Below is a round-up of the latest from the Battle for the Constitution: a special project on the constitutional debates in American life, in partnership with The Atlantic.
The Anti-abortion Movement Will Win Even If It Loses
By Mary Ziegler, professor at the Florida State University College of Law
Legal scholar Mary Ziegler argues that a Supreme Court ruling against Texas’s recent abortion law, Senate Bill 8, would not indicate that the Court will continue to preserve its decision in Roe v. Wade (1973). Rather, Ziegler says, the Court will likely reverse or roll back Roe in the upcoming Dobbs v. Jackson Women’s Health Organization case, in which it will consider the constitutionality of a Mississippi law banning most abortions after the first fifteen weeks of pregnancy.

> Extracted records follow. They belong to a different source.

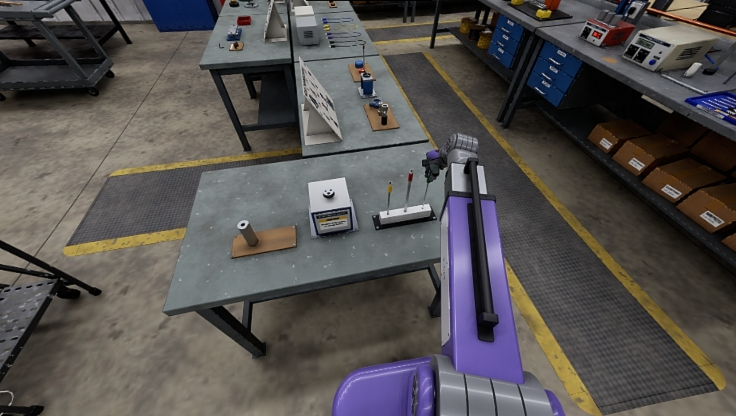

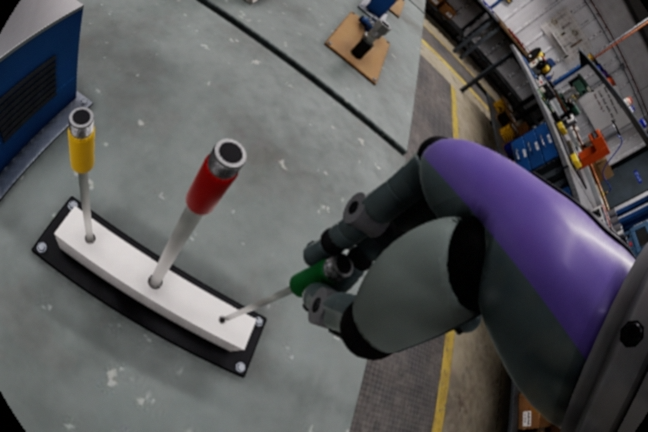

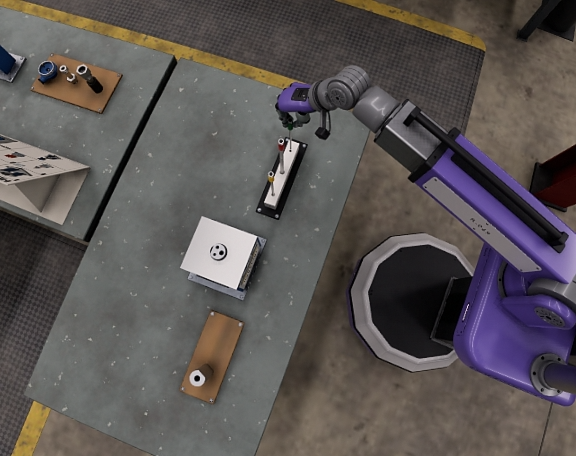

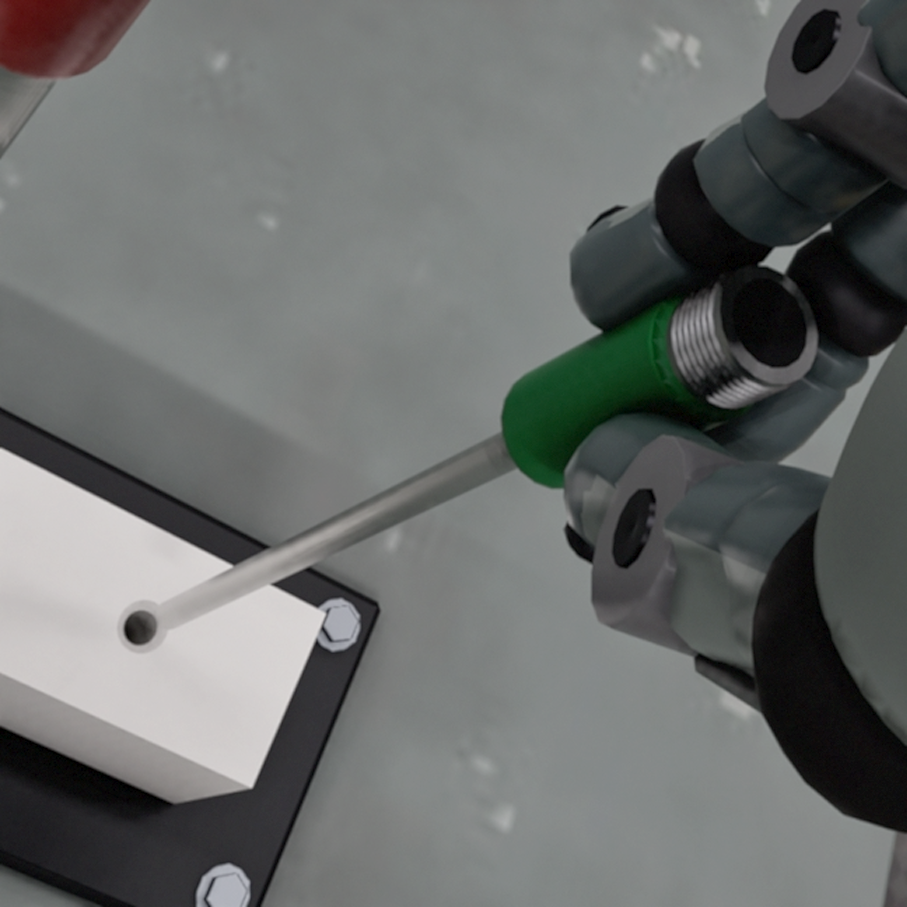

No, Really, the Right to an Abortion Is Supported by the Text and History of the Constitution
By David H. Gans, director of the Human Rights, Civil Rights, & Citizenship program at the Constitutional Accountability Center
Constitutional scholar David H. Gans argues that, contrary to claims by conservative originalists, an originalist reading of the Fourteenth Amendment provides a strong basis for women’s abortion rights. The Fourteenth Amendment as originally understood, he says, safeguarded the rights to bodily integrity, establishing a family, and reproductive liberty, which is demonstrated by the legislative debates surrounding the amendment’s framing.